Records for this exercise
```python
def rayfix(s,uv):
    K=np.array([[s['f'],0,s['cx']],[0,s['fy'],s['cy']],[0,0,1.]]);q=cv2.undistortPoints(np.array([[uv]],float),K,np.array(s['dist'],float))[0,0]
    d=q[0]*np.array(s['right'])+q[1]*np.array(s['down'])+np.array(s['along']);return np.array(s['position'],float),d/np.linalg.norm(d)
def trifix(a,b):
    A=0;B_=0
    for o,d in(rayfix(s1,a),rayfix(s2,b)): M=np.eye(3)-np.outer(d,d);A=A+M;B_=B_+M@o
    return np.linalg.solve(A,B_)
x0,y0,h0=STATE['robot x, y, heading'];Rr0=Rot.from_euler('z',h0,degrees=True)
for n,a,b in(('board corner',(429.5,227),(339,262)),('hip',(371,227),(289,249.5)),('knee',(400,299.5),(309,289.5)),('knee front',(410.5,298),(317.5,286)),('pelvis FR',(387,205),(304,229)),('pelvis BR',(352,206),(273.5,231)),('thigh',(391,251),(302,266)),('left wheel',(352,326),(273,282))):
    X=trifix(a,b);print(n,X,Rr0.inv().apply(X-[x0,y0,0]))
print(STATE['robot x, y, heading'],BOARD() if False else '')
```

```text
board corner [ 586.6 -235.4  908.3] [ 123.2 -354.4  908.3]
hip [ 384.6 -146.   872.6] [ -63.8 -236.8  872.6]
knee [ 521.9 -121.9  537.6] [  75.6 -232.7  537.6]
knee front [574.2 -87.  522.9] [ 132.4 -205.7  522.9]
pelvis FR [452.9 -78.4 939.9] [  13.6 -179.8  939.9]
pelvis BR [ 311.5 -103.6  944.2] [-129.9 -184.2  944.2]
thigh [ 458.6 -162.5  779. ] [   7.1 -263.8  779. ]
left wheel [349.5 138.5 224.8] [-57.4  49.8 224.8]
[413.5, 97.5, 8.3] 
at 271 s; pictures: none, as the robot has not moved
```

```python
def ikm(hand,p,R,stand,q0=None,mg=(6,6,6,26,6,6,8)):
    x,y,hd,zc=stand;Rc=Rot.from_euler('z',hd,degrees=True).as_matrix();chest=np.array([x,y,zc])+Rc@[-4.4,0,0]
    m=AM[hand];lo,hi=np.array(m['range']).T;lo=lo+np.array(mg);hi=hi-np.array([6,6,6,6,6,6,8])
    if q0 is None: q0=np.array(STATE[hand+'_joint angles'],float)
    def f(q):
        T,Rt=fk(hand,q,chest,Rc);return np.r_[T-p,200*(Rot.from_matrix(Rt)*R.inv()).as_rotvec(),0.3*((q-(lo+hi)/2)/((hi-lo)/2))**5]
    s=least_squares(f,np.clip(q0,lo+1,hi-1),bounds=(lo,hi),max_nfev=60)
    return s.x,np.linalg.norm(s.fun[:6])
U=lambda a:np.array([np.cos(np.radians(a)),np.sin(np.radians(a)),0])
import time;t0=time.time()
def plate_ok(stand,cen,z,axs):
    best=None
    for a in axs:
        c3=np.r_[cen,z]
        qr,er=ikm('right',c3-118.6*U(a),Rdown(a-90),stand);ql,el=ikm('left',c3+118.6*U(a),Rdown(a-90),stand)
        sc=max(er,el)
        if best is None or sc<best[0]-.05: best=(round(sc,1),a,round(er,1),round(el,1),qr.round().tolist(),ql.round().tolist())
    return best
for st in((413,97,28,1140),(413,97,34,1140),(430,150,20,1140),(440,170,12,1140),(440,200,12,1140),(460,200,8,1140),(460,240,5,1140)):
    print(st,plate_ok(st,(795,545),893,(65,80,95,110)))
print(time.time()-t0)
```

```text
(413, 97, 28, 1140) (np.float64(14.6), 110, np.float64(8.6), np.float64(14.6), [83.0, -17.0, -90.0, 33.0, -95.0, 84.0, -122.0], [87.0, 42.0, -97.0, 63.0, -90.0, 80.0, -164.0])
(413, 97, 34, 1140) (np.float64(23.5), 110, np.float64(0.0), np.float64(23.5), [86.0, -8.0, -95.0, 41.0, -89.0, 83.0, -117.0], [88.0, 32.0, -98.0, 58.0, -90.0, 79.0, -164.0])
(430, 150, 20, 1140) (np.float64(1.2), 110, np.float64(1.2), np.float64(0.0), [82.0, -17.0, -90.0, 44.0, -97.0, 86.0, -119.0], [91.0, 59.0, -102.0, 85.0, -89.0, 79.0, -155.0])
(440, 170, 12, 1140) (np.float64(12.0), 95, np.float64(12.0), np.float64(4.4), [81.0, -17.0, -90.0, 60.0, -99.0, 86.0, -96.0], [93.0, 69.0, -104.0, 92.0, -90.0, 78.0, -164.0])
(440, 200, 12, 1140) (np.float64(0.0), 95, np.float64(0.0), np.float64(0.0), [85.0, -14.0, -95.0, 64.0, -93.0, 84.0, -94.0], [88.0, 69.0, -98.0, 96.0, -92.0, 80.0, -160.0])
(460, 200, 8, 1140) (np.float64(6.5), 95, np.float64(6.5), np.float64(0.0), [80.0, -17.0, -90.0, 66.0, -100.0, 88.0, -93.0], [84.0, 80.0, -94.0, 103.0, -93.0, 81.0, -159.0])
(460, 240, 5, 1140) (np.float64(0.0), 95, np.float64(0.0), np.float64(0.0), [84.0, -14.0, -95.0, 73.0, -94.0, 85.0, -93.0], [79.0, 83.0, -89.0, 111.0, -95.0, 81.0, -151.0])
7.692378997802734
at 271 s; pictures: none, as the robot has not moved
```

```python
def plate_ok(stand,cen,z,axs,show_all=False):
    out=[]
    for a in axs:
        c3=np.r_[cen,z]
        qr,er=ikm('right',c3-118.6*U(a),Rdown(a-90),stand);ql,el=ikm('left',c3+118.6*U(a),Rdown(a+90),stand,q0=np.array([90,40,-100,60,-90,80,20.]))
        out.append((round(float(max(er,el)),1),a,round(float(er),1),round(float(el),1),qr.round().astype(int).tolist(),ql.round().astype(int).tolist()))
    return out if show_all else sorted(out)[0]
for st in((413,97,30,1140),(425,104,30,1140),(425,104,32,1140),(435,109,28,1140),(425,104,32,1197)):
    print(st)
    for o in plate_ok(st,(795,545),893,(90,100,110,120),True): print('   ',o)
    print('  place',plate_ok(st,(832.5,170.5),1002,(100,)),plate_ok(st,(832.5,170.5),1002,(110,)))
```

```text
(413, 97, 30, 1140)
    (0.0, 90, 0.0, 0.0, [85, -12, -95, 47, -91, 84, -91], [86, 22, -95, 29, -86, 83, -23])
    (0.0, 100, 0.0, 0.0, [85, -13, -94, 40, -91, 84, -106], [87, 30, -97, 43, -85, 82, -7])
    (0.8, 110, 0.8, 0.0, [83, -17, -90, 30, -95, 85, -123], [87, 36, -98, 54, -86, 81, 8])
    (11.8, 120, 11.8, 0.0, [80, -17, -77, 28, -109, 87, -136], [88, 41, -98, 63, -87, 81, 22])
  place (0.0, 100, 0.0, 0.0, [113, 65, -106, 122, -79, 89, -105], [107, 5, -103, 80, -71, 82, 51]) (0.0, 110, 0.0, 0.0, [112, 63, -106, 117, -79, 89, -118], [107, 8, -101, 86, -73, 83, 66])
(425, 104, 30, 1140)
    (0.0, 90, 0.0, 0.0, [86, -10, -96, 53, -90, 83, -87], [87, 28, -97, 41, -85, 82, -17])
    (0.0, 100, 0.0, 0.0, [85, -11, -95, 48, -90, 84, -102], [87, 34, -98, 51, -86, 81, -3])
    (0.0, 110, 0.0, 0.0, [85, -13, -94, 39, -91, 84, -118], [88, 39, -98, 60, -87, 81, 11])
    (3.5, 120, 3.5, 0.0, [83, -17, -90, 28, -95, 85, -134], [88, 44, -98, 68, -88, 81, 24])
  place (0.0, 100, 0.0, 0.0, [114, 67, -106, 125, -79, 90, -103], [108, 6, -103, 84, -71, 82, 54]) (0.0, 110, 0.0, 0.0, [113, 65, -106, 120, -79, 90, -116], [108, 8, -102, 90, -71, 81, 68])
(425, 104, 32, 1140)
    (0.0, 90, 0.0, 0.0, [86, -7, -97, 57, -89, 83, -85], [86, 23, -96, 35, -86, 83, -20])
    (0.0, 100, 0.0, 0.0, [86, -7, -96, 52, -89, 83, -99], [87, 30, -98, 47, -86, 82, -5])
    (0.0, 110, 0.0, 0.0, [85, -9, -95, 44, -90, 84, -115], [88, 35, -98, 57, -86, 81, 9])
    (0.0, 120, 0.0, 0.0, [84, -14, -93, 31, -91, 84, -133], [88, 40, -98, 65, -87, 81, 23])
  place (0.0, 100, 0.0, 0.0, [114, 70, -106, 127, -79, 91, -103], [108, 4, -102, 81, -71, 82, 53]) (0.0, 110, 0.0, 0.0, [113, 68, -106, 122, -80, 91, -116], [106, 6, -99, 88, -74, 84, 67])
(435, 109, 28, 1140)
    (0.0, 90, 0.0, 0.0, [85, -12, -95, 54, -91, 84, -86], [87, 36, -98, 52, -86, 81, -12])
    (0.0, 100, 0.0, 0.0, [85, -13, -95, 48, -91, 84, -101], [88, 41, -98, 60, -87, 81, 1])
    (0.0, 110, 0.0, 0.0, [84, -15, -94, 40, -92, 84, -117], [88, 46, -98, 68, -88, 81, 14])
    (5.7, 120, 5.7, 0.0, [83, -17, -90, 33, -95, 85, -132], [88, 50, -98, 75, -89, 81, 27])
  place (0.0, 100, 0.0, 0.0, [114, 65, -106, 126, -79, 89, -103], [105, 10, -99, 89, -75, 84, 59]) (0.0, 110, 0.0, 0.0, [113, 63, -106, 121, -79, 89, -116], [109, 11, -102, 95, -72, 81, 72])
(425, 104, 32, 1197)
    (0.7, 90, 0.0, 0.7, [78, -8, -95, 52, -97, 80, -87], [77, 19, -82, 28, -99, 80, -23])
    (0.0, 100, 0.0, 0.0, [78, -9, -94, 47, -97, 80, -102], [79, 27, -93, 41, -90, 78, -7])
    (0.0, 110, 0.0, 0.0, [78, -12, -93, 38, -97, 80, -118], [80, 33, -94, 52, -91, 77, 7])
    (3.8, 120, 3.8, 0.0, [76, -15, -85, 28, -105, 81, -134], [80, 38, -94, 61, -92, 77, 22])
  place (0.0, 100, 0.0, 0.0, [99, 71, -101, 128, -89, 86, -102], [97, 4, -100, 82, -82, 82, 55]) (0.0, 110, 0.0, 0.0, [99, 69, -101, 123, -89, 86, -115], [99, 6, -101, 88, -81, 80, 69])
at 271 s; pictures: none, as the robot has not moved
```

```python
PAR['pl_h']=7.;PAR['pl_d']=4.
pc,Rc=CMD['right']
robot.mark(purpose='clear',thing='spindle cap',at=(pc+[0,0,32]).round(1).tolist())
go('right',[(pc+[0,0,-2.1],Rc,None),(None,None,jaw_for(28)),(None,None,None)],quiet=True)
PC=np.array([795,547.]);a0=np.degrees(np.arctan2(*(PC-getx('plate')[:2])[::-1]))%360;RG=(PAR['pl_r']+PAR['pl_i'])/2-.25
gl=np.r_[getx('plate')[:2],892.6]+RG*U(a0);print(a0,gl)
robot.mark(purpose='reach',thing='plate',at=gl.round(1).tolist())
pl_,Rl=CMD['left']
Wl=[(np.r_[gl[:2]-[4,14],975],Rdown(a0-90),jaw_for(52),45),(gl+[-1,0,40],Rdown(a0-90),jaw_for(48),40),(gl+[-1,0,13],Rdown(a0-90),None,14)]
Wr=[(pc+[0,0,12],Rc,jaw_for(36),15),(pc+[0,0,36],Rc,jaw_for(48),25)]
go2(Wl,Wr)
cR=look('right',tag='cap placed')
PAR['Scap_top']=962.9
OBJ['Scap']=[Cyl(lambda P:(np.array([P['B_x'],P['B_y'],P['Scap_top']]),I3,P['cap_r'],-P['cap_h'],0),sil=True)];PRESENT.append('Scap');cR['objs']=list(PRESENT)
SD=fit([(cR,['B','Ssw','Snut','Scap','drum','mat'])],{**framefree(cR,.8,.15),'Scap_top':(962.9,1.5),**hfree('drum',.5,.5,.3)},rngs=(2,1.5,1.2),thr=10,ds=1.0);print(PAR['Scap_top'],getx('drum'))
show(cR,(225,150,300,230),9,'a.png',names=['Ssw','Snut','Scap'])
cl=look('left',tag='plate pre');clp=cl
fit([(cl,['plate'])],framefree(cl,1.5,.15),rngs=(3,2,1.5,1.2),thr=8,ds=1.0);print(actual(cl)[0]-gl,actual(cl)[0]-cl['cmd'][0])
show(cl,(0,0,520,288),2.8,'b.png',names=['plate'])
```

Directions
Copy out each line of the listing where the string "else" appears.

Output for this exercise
print(STATE['robot x, y, heading'],BOARD() if False else '')
    return out if show_all else sorted(out)[0]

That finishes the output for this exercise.